Баламут и Бельмондо уставились в ковер. В пятна жевательной резинки.
Бельмондо налюбовался ими первый. "Все к лучшему в этом лучшем из миров", – подумал он.
Подумал, хитро улыбнулся, поднял голову, вперился в непроницаемые глаза зиц-Баклажана и, тщательно выговаривая слова, продемонстрировал свое беглое знакомство с книгой Ницше "Так сказал Заратустра":
– Мы достаточно слышали о твоем канатном плясуне. Покажи нам его!
– Никто не может ее увидеть, не пройдя многомесячную подготовку и обучение, – сказал Баклажан, тепло рассматривая будущих единомышленников. – На днях я представлю вас политсовету "Хрупкой Вечности". Только он может разрешить увидеть бомбу людям, не являющимся действительными членами нашего общества. А теперь я позволю себе откланяться. Извините, господа, меня ждут неотложные дела. Завтра в одиннадцать часов для нас заказан завтрак в ресторане "Прага". До свидания.

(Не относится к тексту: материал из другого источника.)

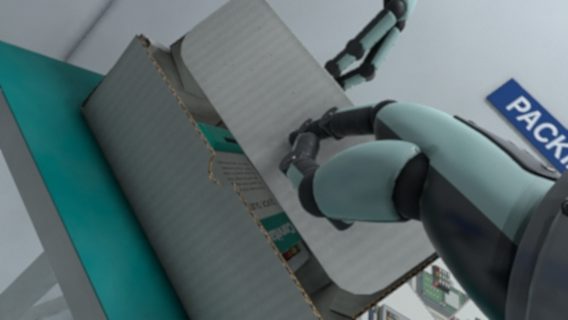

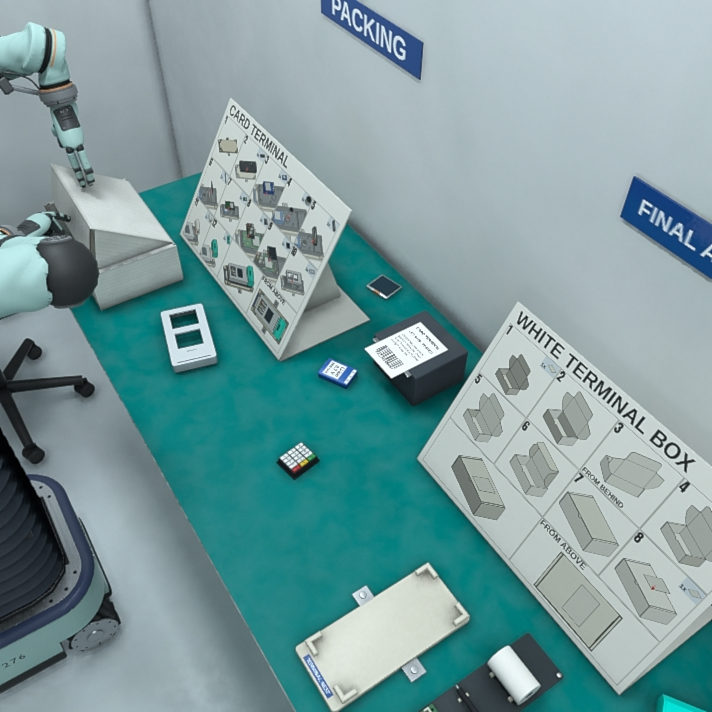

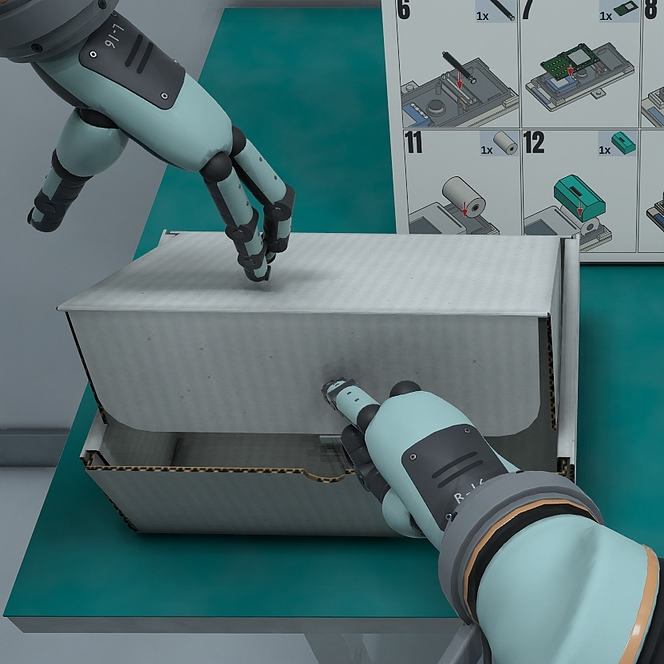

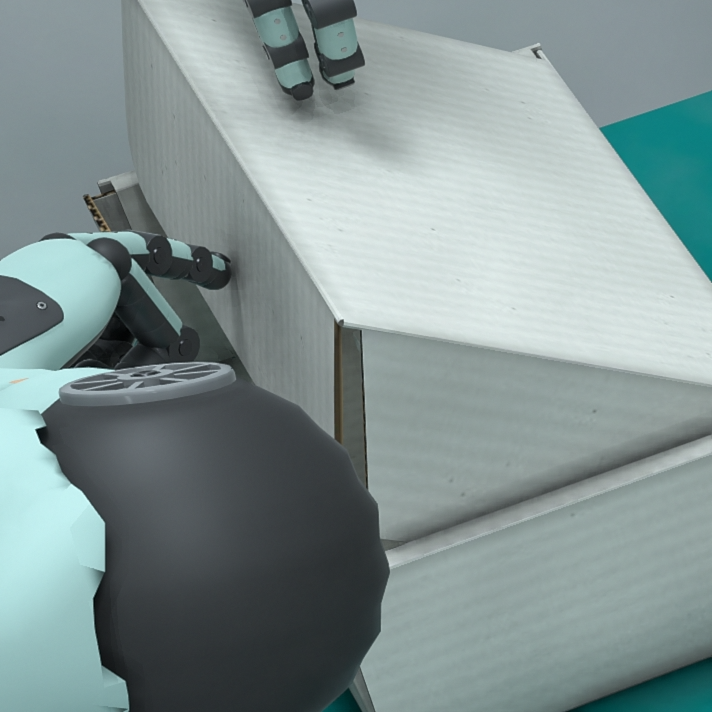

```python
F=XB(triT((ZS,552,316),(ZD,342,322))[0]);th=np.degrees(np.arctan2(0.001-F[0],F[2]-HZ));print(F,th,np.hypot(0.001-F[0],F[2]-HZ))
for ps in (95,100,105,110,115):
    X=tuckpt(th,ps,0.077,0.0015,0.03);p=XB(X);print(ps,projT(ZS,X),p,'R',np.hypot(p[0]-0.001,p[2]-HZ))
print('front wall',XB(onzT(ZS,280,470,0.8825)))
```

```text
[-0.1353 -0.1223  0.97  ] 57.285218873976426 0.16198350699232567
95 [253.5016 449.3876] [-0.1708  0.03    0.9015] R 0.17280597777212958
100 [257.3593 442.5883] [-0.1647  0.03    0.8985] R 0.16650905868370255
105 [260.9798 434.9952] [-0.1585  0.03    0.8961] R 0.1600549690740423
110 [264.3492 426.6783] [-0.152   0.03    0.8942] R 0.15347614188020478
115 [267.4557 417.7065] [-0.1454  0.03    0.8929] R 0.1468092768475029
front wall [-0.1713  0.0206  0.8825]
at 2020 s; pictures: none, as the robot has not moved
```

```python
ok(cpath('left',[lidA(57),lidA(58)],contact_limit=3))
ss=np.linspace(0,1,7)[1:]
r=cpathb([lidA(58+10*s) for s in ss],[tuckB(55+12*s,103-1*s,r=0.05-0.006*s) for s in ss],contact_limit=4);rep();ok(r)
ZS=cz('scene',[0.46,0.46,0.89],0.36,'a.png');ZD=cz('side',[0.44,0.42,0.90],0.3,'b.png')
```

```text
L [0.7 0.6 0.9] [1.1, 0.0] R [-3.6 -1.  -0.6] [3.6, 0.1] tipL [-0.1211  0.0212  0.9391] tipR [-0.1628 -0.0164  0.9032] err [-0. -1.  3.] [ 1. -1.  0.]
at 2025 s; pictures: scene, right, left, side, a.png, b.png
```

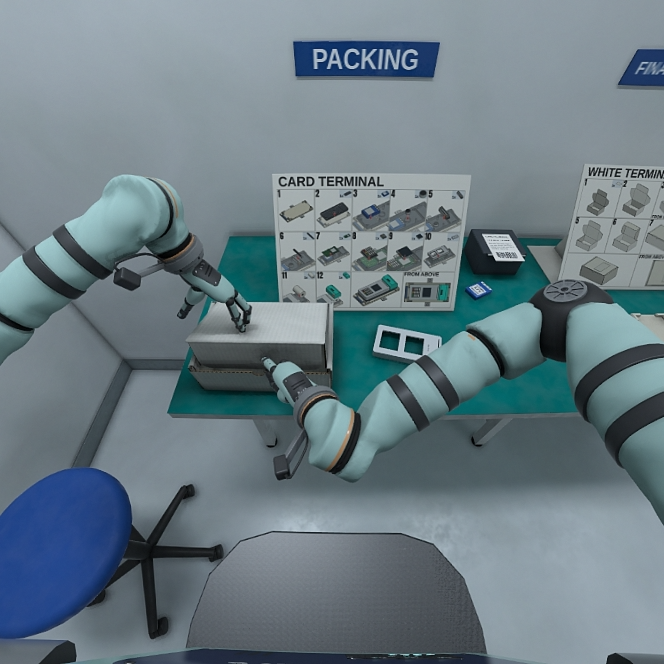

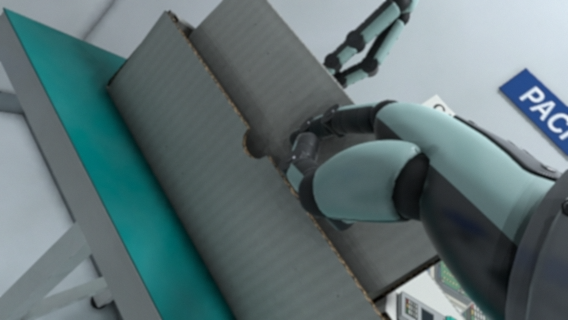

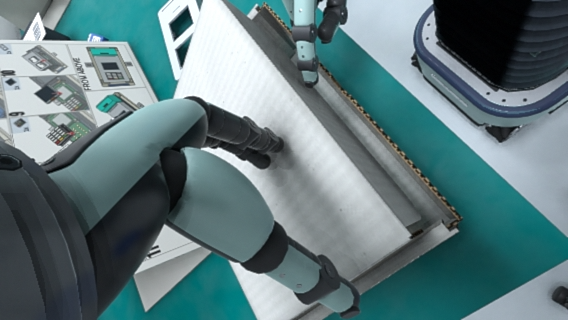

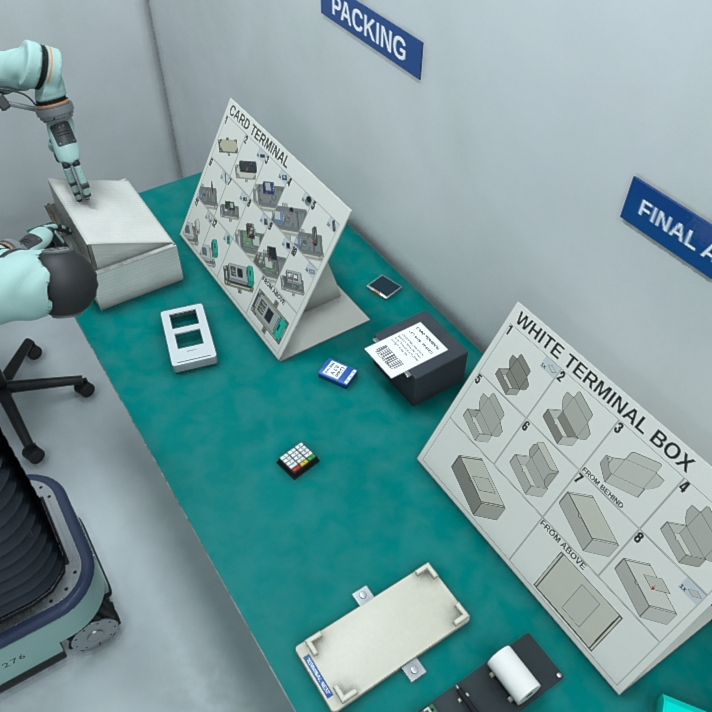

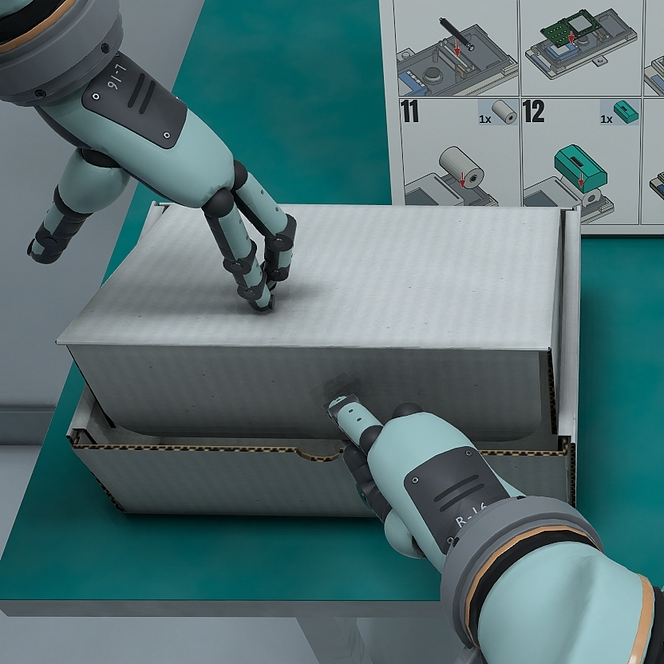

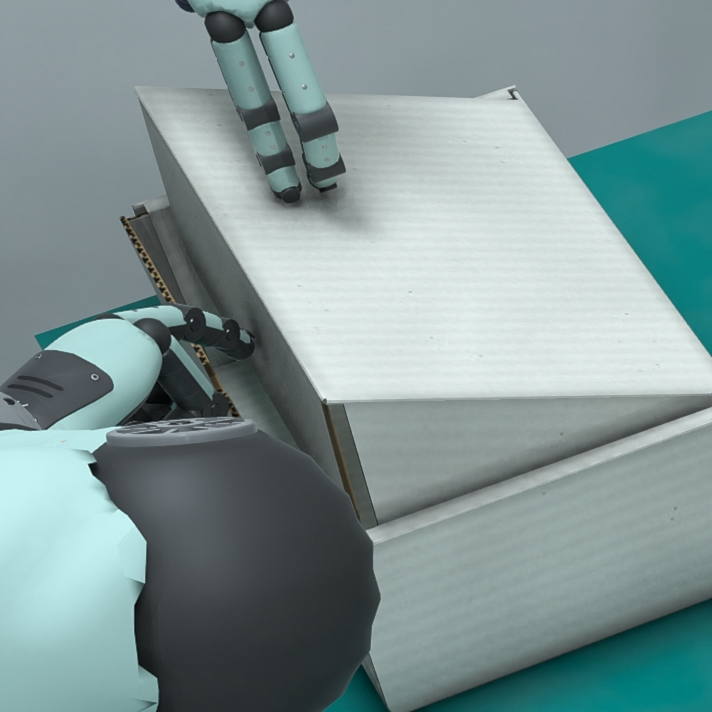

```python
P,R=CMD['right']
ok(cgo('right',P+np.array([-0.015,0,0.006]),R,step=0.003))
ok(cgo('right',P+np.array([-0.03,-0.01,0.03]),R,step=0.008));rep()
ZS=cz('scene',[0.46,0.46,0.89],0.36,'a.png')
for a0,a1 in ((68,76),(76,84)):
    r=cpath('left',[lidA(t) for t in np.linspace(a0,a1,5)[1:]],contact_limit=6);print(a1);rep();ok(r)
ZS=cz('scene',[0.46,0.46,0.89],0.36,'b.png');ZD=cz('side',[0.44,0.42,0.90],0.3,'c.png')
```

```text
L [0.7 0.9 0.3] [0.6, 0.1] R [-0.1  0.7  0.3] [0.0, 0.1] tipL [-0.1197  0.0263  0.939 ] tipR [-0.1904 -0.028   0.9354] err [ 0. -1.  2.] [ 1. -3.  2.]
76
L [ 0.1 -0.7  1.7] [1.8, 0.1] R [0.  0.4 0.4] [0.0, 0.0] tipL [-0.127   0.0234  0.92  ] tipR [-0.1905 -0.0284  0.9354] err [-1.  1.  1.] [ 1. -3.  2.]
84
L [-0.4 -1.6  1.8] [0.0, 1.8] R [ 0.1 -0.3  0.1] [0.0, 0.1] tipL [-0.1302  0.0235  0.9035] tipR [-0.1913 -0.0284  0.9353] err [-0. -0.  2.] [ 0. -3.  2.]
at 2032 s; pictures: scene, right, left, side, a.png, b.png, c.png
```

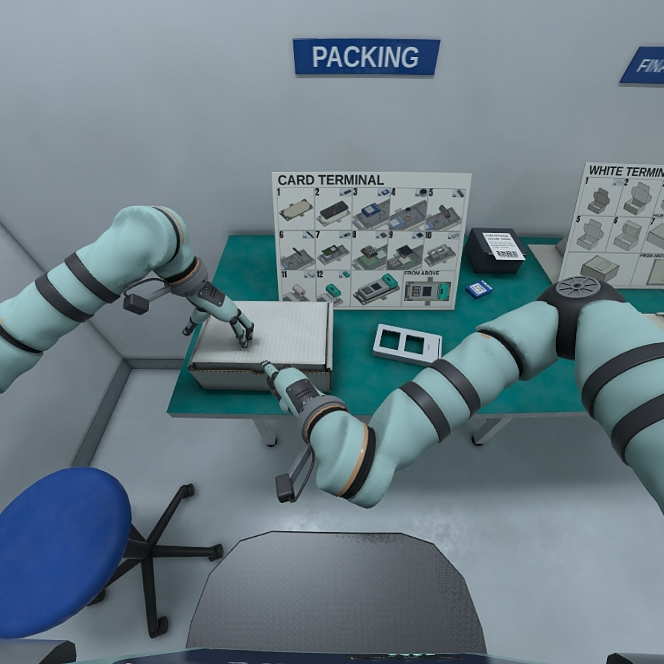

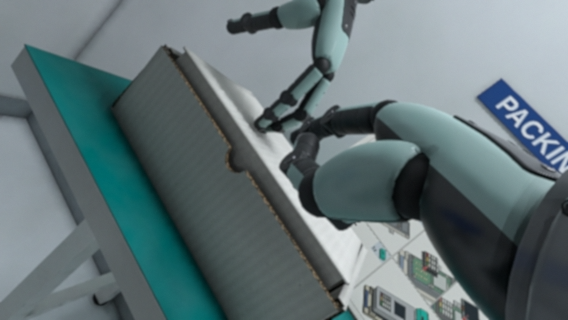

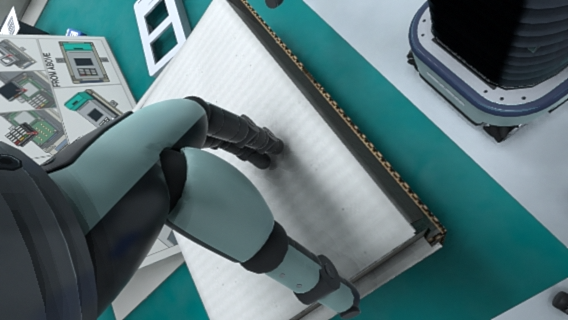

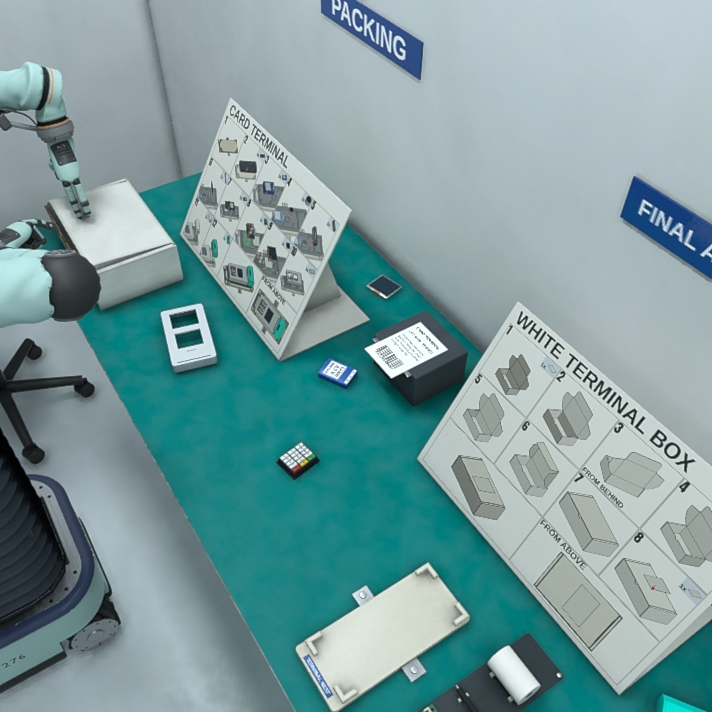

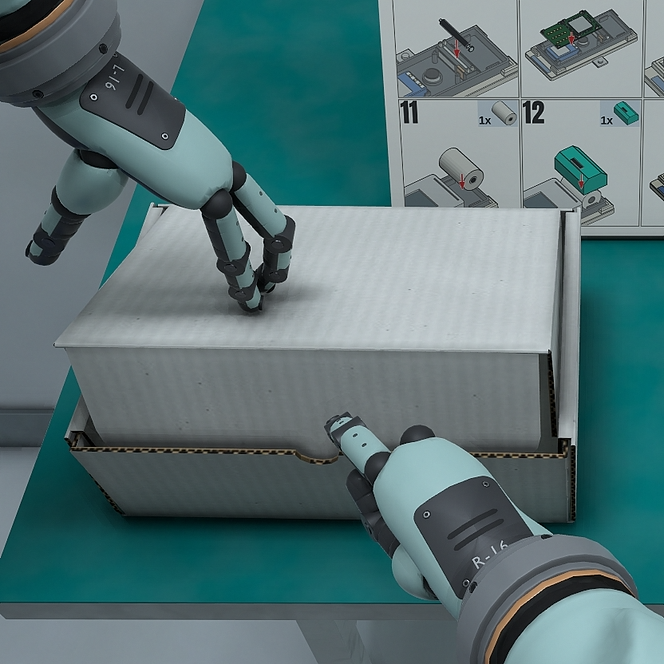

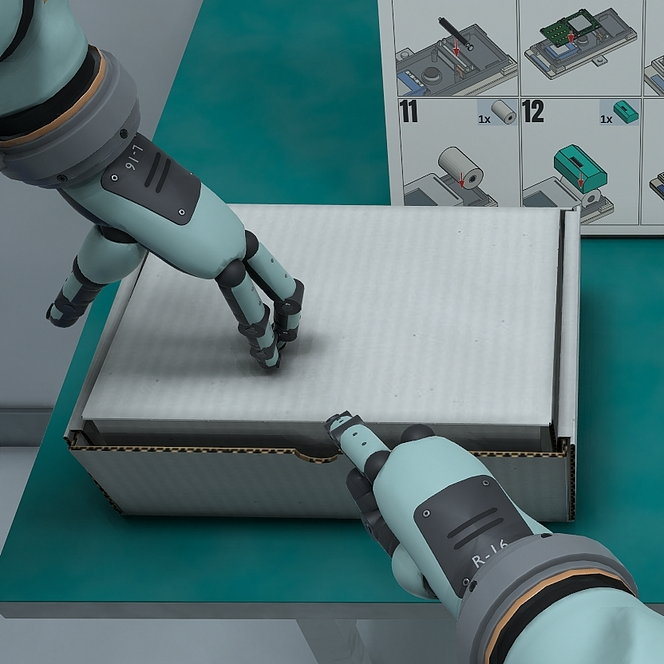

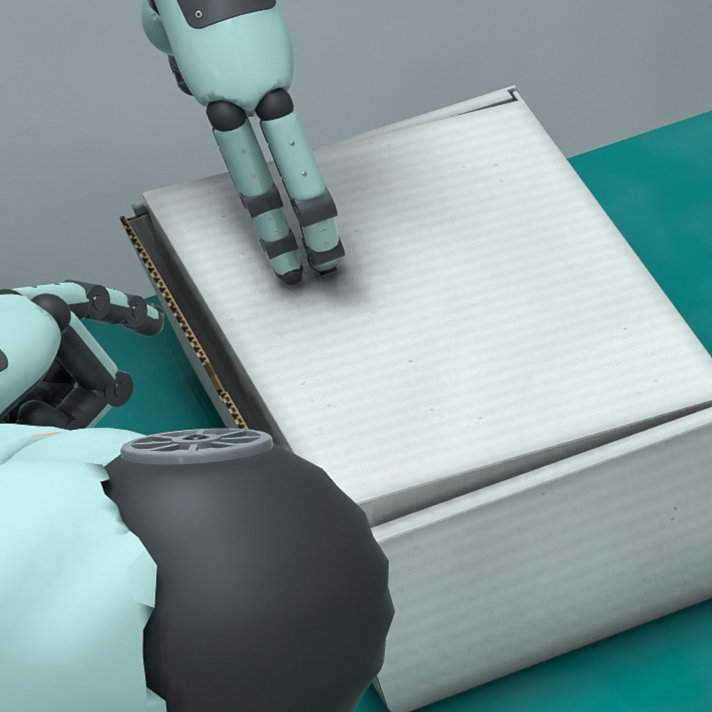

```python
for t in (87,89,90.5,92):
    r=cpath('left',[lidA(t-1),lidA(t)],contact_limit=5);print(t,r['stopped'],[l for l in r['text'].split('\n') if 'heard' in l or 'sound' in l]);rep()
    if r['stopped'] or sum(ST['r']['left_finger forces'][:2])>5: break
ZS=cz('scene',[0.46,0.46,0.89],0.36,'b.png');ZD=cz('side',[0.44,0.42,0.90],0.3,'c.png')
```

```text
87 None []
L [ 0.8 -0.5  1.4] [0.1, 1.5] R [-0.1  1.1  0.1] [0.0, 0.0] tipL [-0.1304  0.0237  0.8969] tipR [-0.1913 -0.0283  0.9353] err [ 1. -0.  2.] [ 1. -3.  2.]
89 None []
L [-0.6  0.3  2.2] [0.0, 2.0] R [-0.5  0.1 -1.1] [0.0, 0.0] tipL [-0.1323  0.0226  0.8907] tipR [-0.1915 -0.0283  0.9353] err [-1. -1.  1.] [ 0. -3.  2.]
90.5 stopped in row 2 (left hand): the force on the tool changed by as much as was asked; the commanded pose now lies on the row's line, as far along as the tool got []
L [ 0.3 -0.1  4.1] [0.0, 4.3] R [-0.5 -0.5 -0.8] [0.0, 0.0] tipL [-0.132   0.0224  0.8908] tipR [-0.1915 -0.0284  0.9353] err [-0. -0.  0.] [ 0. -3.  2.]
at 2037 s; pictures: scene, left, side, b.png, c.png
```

Встал, пожал пальцами протянутые руки и ушел быстрым шагом.
Баламут смотрел ему вслед, озабоченно сморщив лицо, затем его глаза широко раскрылись: в переулке, в который свернул Баклажан, он увидел кабинку мобильного туалета.
Борис, проводя его взглядом, уставился в пустые бутылки, толпящиеся на столе.
– Ну и как тебе этот фрукт? – спросил Баламут, вернувшись счастливым человеком.
– Ты бы на меня посмотрел неделю назад, – усмехнулся Бельмондо, закуривая. – Надоело все до тошноты. На чердаке, в мезонине круглыми сутками в потолок глядел. Вероника вообще оборзела, любовника своего начала домой таскать. А мне все до лампочки. Все было, все испытал, ничего не хочется... Лежал на диване, слушал, как они е-утся, и думал: "Может, хоть это немножко взбодрит? Но ни фига, совсем не задело. Противно только немножечко было, но ничего, терпимо, как изжога от плохой водки. А потом Черный позвонил... И таким голосом меня сюда пригласил, что я сразу умываться пошел. В ванной с этим типом столкнулся. Ничего, приличный парень, поговорили с ним о погоде и виды на урожай кишмиша в Турции... Ну а ты как?